What is a variety?

What is a variety?

In the ranking of the plant kingdom, plants are most often known for their species. This rank is important because it characterises a group of plants that can reproduce only between themselves. Variety is a taxonomic rank below that of species. In agriculture, a variety corresponds to a population of plants of a given species that has been selected and cultivated, often for millennia, in order to produce characteristics which meet man’s needs. During the 20th century, variety homogeneity and stability were favoured to guarantee the identity of the variety, homogenise cultures and facilitate the work of users and producers by ensuring productions of regular quality.

The Convention of the International Union for the Protection of New Varieties of Plants (UPOV) defines a variety as: “a plant grouping within a single botanical taxon of the lowest known rank, which grouping, irrespective of whether the conditions for the grant of a breeder’s right are fully met, can be defined by the expression of the characteristics resulting from a given genotype or combination of genotypes, distinguished from any other plant grouping by the expression of at least one of the said characteristics and considered as a unit with regard to its suitability for being propagated unchanged”
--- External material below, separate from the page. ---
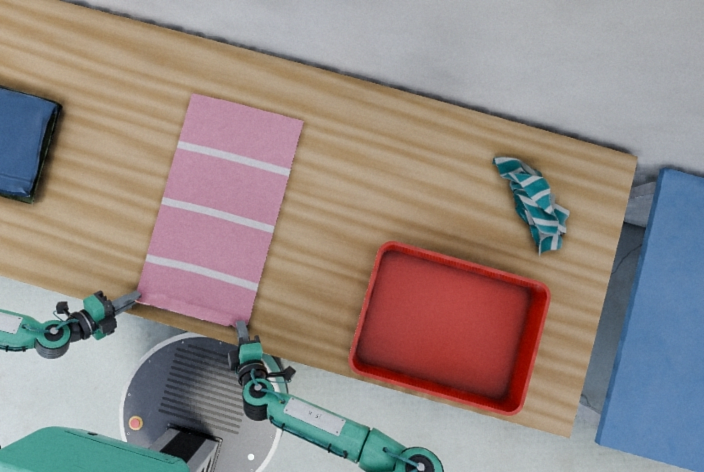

Varieties have different genetic structures which are more or less homogeneous, depending on the reproductive mode of the species (self-pollination, cross-pollination, vegetative propagation), the breeding method and heterosis effect (if there is a high heterosis effect, hybrids or synthetic plants are favoured). These structures have also evolved over the past 100 years, particularly with the development of hybrids.

The life of a variety

The life of a variety begins with the breeder who obtains a variety by creating new genetic combinations. This is done by combining plants of interest from elite varieties, parental lines or even by looking for original genes in genetic resources and crossing plants. This phase lasts on average 10 years, depending on the species and the techniques used.

For species where registration in the Catalogue is mandatory, the breeder applies for registration. Registration tests are generally conducted over 2 years (tests and decision rules are presented by species).

It is during this period that economic organisations - the future distributors of varieties - first start to assess varieties and position themselves if there are interesting innovations for their market. The characteristics of varieties described at the time of registration are defined and supplemented by technical institutes and users of the productions (millers, sugar mills, etc.) so that varieties can be used in the best conditions. In order to be grown in cultivation, the product must be maintained, and the seeds produced.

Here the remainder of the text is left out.